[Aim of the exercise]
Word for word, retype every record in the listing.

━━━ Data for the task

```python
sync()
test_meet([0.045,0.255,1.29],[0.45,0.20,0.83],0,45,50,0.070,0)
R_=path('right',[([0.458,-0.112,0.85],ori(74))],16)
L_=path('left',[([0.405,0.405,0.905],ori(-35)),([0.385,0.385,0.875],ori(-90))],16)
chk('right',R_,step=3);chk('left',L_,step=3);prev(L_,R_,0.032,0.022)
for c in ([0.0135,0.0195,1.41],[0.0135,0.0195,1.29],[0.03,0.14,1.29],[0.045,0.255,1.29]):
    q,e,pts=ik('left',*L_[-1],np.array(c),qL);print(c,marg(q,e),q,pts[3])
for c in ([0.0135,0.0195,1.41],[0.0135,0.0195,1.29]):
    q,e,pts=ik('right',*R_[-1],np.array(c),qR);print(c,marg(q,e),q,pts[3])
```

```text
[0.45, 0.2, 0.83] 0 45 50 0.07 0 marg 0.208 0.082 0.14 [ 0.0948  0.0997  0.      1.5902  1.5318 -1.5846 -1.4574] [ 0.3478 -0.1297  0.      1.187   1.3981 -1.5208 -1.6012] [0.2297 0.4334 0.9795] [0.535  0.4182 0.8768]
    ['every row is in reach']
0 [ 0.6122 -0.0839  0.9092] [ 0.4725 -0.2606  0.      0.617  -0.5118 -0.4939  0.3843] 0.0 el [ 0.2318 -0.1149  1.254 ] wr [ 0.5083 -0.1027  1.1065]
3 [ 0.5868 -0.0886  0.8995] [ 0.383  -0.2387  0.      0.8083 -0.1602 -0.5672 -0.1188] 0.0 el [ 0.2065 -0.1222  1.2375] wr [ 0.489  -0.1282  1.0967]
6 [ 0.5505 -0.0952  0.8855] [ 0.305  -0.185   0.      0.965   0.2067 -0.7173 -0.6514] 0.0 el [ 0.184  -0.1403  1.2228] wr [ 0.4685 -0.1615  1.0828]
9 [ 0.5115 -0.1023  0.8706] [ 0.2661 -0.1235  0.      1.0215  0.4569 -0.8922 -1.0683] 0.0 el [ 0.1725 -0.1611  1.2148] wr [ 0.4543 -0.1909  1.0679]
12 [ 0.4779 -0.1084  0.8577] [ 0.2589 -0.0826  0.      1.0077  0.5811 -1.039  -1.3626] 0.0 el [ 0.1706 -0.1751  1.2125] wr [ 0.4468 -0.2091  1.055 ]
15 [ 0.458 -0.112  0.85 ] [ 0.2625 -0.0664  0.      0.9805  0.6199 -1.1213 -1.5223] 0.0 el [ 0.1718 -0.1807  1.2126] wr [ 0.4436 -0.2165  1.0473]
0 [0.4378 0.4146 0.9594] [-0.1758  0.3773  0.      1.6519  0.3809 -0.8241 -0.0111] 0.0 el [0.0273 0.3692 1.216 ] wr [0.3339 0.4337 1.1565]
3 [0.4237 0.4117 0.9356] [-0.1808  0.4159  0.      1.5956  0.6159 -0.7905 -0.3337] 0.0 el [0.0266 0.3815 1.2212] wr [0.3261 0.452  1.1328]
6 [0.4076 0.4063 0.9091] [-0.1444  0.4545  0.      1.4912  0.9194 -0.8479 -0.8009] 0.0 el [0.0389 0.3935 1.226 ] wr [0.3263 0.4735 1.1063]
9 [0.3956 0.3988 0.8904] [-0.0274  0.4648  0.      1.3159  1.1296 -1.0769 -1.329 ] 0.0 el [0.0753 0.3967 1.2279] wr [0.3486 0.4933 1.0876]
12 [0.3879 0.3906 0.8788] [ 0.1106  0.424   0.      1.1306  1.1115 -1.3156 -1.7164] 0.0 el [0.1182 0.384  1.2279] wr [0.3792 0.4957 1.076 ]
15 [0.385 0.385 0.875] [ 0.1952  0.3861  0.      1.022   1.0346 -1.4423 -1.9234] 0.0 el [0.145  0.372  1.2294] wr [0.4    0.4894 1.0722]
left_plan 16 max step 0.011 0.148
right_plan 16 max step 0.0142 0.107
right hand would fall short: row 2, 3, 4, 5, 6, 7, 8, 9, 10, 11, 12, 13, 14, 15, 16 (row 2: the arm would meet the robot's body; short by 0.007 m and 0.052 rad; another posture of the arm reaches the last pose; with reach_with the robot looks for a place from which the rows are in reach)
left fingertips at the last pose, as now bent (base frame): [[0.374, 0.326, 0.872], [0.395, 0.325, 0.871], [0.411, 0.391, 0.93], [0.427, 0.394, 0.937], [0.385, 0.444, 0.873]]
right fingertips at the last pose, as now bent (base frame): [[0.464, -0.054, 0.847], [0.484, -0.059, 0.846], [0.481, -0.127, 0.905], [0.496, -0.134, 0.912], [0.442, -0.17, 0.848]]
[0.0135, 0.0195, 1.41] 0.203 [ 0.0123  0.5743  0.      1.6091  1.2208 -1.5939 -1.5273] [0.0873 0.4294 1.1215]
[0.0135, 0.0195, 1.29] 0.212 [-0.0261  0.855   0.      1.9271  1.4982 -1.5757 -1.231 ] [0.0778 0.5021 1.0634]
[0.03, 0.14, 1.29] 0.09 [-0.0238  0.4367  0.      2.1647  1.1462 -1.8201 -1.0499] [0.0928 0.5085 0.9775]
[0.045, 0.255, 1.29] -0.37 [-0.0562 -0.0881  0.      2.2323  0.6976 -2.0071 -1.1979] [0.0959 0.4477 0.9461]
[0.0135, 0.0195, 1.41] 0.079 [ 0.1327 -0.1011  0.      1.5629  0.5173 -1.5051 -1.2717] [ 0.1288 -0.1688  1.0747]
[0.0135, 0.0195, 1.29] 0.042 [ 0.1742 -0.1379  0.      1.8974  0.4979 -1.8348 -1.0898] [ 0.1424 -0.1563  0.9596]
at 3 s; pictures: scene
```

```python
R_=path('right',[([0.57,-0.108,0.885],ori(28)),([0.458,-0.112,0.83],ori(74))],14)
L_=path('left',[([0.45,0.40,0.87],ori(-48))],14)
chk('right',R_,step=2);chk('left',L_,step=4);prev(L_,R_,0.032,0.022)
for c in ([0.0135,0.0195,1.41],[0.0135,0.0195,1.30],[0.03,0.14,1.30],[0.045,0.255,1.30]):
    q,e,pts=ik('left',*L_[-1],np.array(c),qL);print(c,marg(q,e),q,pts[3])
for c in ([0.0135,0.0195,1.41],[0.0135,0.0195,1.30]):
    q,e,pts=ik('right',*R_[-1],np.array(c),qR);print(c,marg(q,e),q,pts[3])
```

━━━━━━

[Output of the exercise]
```python
sync()
test_meet([0.045,0.255,1.29],[0.45,0.20,0.83],0,45,50,0.070,0)
R_=path('right',[([0.458,-0.112,0.85],ori(74))],16)
L_=path('left',[([0.405,0.405,0.905],ori(-35)),([0.385,0.385,0.875],ori(-90))],16)
chk('right',R_,step=3);chk('left',L_,step=3);prev(L_,R_,0.032,0.022)
for c in ([0.0135,0.0195,1.41],[0.0135,0.0195,1.29],[0.03,0.14,1.29],[0.045,0.255,1.29]):
    q,e,pts=ik('left',*L_[-1],np.array(c),qL);print(c,marg(q,e),q,pts[3])
for c in ([0.0135,0.0195,1.41],[0.0135,0.0195,1.29]):
    q,e,pts=ik('right',*R_[-1],np.array(c),qR);print(c,marg(q,e),q,pts[3])
```

```text
[0.45, 0.2, 0.83] 0 45 50 0.07 0 marg 0.208 0.082 0.14 [ 0.0948  0.0997  0.      1.5902  1.5318 -1.5846 -1.4574] [ 0.3478 -0.1297  0.      1.187   1.3981 -1.5208 -1.6012] [0.2297 0.4334 0.9795] [0.535  0.4182 0.8768]
    ['every row is in reach']
0 [ 0.6122 -0.0839  0.9092] [ 0.4725 -0.2606  0.      0.617  -0.5118 -0.4939  0.3843] 0.0 el [ 0.2318 -0.1149  1.254 ] wr [ 0.5083 -0.1027  1.1065]
3 [ 0.5868 -0.0886  0.8995] [ 0.383  -0.2387  0.      0.8083 -0.1602 -0.5672 -0.1188] 0.0 el [ 0.2065 -0.1222  1.2375] wr [ 0.489  -0.1282  1.0967]
6 [ 0.5505 -0.0952  0.8855] [ 0.305  -0.185   0.      0.965   0.2067 -0.7173 -0.6514] 0.0 el [ 0.184  -0.1403  1.2228] wr [ 0.4685 -0.1615  1.0828]
9 [ 0.5115 -0.1023  0.8706] [ 0.2661 -0.1235  0.      1.0215  0.4569 -0.8922 -1.0683] 0.0 el [ 0.1725 -0.1611  1.2148] wr [ 0.4543 -0.1909  1.0679]
12 [ 0.4779 -0.1084  0.8577] [ 0.2589 -0.0826  0.      1.0077  0.5811 -1.039  -1.3626] 0.0 el [ 0.1706 -0.1751  1.2125] wr [ 0.4468 -0.2091  1.055 ]
15 [ 0.458 -0.112  0.85 ] [ 0.2625 -0.0664  0.      0.9805  0.6199 -1.1213 -1.5223] 0.0 el [ 0.1718 -0.1807  1.2126] wr [ 0.4436 -0.2165  1.0473]
0 [0.4378 0.4146 0.9594] [-0.1758  0.3773  0.      1.6519  0.3809 -0.8241 -0.0111] 0.0 el [0.0273 0.3692 1.216 ] wr [0.3339 0.4337 1.1565]
3 [0.4237 0.4117 0.9356] [-0.1808  0.4159  0.      1.5956  0.6159 -0.7905 -0.3337] 0.0 el [0.0266 0.3815 1.2212] wr [0.3261 0.452  1.1328]
6 [0.4076 0.4063 0.9091] [-0.1444  0.4545  0.      1.4912  0.9194 -0.8479 -0.8009] 0.0 el [0.0389 0.3935 1.226 ] wr [0.3263 0.4735 1.1063]
9 [0.3956 0.3988 0.8904] [-0.0274  0.4648  0.      1.3159  1.1296 -1.0769 -1.329 ] 0.0 el [0.0753 0.3967 1.2279] wr [0.3486 0.4933 1.0876]
12 [0.3879 0.3906 0.8788] [ 0.1106  0.424   0.      1.1306  1.1115 -1.3156 -1.7164] 0.0 el [0.1182 0.384  1.2279] wr [0.3792 0.4957 1.076 ]
15 [0.385 0.385 0.875] [ 0.1952  0.3861  0.      1.022   1.0346 -1.4423 -1.9234] 0.0 el [0.145  0.372  1.2294] wr [0.4    0.4894 1.0722]
left_plan 16 max step 0.011 0.148
right_plan 16 max step 0.0142 0.107
right hand would fall short: row 2, 3, 4, 5, 6, 7, 8, 9, 10, 11, 12, 13, 14, 15, 16 (row 2: the arm would meet the robot's body; short by 0.007 m and 0.052 rad; another posture of the arm reaches the last pose; with reach_with the robot looks for a place from which the rows are in reach)
left fingertips at the last pose, as now bent (base frame): [[0.374, 0.326, 0.872], [0.395, 0.325, 0.871], [0.411, 0.391, 0.93], [0.427, 0.394, 0.937], [0.385, 0.444, 0.873]]
right fingertips at the last pose, as now bent (base frame): [[0.464, -0.054, 0.847], [0.484, -0.059, 0.846], [0.481, -0.127, 0.905], [0.496, -0.134, 0.912], [0.442, -0.17, 0.848]]
[0.0135, 0.0195, 1.41] 0.203 [ 0.0123  0.5743  0.      1.6091  1.2208 -1.5939 -1.5273] [0.0873 0.4294 1.1215]
[0.0135, 0.0195, 1.29] 0.212 [-0.0261  0.855   0.      1.9271  1.4982 -1.5757 -1.231 ] [0.0778 0.5021 1.0634]
[0.03, 0.14, 1.29] 0.09 [-0.0238  0.4367  0.      2.1647  1.1462 -1.8201 -1.0499] [0.0928 0.5085 0.9775]
[0.045, 0.255, 1.29] -0.37 [-0.0562 -0.0881  0.      2.2323  0.6976 -2.0071 -1.1979] [0.0959 0.4477 0.9461]
[0.0135, 0.0195, 1.41] 0.079 [ 0.1327 -0.1011  0.      1.5629  0.5173 -1.5051 -1.2717] [ 0.1288 -0.1688  1.0747]
[0.0135, 0.0195, 1.29] 0.042 [ 0.1742 -0.1379  0.      1.8974  0.4979 -1.8348 -1.0898] [ 0.1424 -0.1563  0.9596]
at 3 s; pictures: scene
```

```python
R_=path('right',[([0.57,-0.108,0.885],ori(28)),([0.458,-0.112,0.83],ori(74))],14)
L_=path('left',[([0.45,0.40,0.87],ori(-48))],14)
chk('right',R_,step=2);chk('left',L_,step=4);prev(L_,R_,0.032,0.022)
for c in ([0.0135,0.0195,1.41],[0.0135,0.0195,1.30],[0.03,0.14,1.30],[0.045,0.255,1.30]):
    q,e,pts=ik('left',*L_[-1],np.array(c),qL);print(c,marg(q,e),q,pts[3])
for c in ([0.0135,0.0195,1.41],[0.0135,0.0195,1.30]):
    q,e,pts=ik('right',*R_[-1],np.array(c),qR);print(c,marg(q,e),q,pts[3])
```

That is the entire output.